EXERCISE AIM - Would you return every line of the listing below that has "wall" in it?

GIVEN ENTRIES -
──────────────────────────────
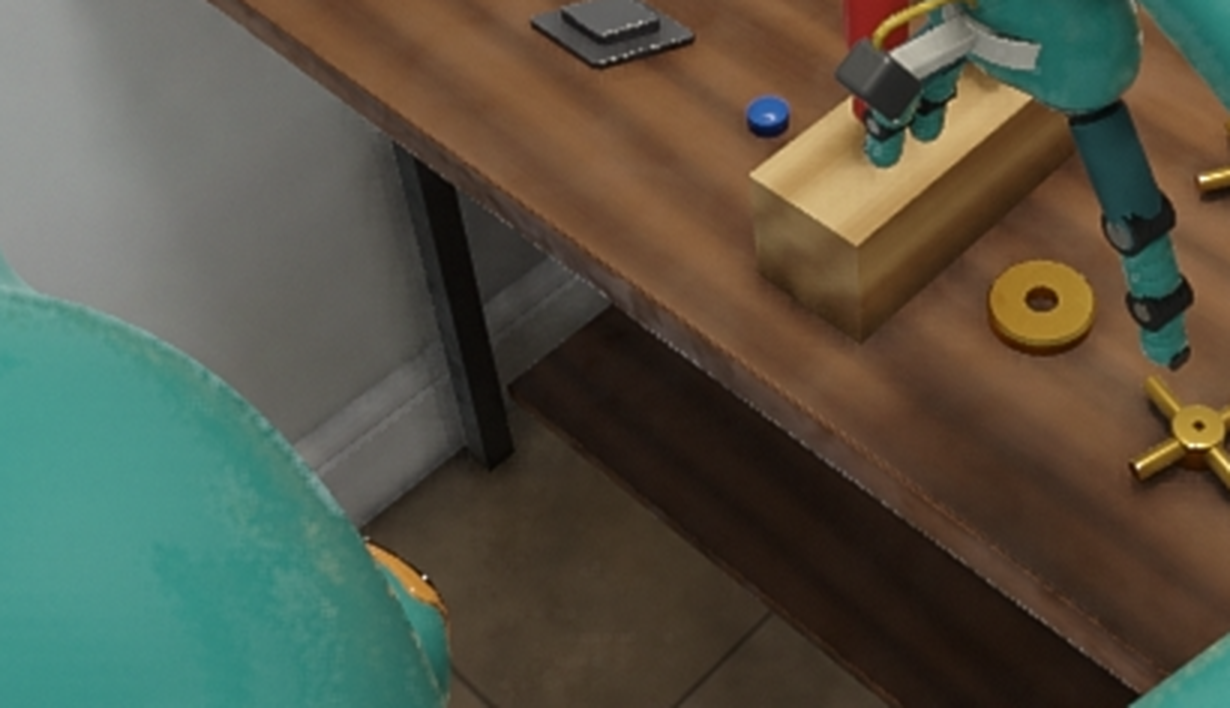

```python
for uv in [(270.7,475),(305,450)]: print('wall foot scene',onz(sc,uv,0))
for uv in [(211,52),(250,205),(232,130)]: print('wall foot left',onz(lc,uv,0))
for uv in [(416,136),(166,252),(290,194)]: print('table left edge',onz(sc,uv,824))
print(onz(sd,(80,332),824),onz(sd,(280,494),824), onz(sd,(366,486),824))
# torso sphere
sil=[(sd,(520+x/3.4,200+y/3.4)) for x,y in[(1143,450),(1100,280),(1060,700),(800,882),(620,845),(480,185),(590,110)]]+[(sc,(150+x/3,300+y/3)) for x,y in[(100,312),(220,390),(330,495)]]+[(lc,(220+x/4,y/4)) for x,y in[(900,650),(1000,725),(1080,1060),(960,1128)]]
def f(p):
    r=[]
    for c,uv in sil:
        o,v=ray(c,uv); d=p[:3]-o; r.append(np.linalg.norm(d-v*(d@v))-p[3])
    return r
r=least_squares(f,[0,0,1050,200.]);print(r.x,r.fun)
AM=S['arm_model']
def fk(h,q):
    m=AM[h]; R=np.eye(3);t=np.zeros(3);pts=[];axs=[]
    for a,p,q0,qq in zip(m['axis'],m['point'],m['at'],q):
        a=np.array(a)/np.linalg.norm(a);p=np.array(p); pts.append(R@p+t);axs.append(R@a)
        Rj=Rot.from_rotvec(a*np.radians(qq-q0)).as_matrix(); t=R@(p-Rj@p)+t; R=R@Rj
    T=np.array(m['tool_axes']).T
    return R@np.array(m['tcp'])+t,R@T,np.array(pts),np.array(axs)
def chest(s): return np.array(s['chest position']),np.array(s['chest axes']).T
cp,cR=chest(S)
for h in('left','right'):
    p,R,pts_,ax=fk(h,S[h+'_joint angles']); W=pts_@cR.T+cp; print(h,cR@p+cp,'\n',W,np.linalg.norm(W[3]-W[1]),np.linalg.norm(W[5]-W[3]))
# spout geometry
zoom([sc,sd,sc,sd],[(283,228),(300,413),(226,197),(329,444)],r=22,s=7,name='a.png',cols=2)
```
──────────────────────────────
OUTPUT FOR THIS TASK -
for uv in [(270.7,475),(305,450)]: print('wall foot scene',onz(sc,uv,0))
for uv in [(211,52),(250,205),(232,130)]: print('wall foot left',onz(lc,uv,0))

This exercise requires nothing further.